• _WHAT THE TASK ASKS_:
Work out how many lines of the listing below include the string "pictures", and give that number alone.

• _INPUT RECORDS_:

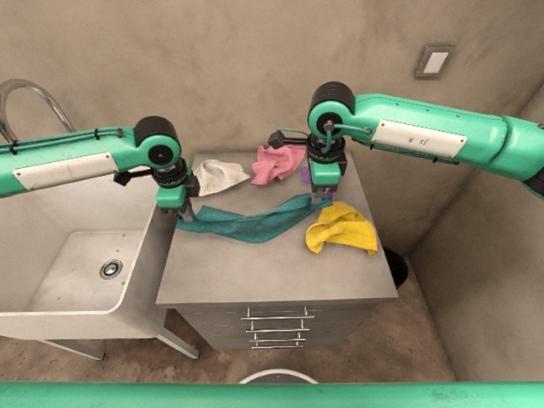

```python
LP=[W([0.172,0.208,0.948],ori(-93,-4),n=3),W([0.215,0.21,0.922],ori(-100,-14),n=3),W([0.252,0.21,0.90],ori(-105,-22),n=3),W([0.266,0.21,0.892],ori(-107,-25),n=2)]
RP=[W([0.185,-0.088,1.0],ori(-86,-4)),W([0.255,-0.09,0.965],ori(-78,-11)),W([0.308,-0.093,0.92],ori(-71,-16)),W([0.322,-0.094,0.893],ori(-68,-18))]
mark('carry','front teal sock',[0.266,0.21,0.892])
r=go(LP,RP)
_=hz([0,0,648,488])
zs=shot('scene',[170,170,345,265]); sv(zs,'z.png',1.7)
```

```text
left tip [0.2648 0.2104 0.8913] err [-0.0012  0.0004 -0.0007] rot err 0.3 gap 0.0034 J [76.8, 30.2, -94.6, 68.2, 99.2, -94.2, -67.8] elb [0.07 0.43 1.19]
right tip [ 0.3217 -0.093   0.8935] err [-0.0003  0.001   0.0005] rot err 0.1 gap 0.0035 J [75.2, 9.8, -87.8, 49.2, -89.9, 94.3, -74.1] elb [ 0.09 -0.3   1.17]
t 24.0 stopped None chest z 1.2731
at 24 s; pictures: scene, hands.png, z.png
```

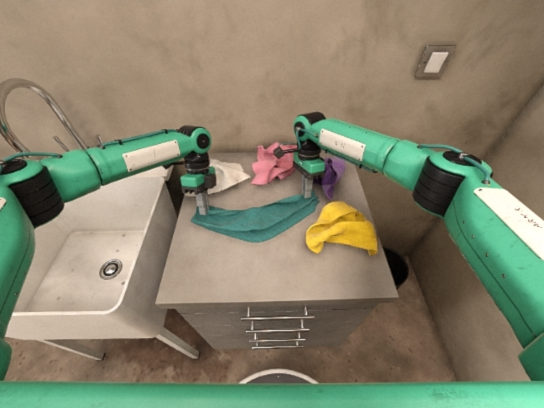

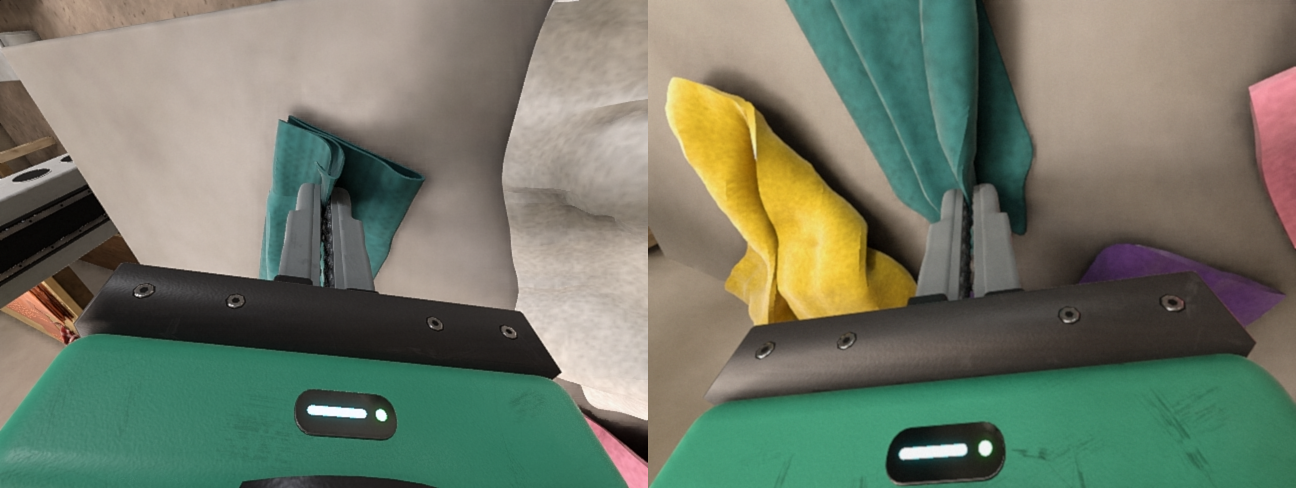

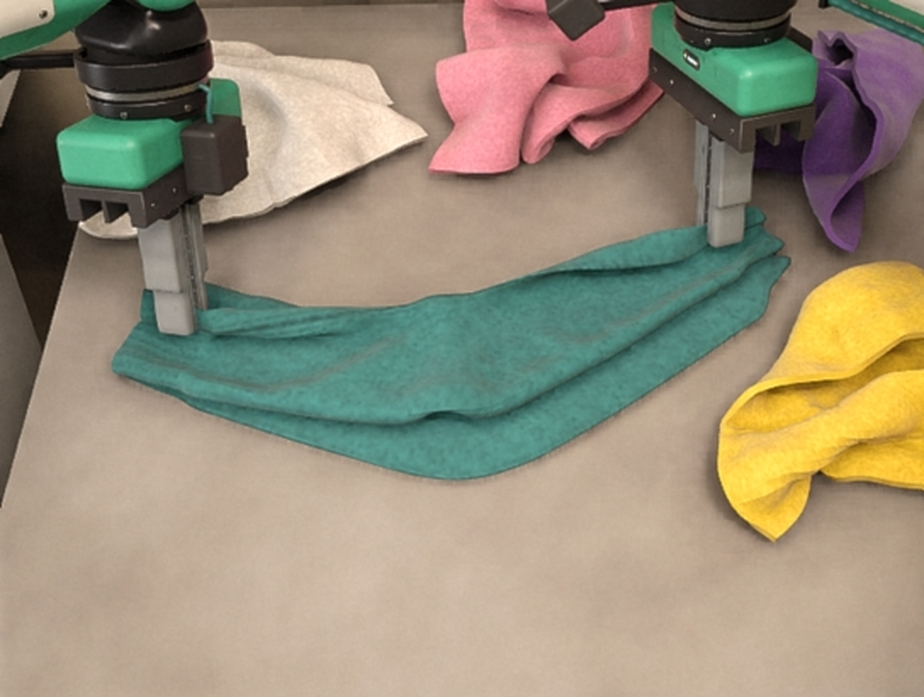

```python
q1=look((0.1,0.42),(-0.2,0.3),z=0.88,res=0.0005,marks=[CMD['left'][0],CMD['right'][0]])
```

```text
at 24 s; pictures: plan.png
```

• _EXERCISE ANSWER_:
2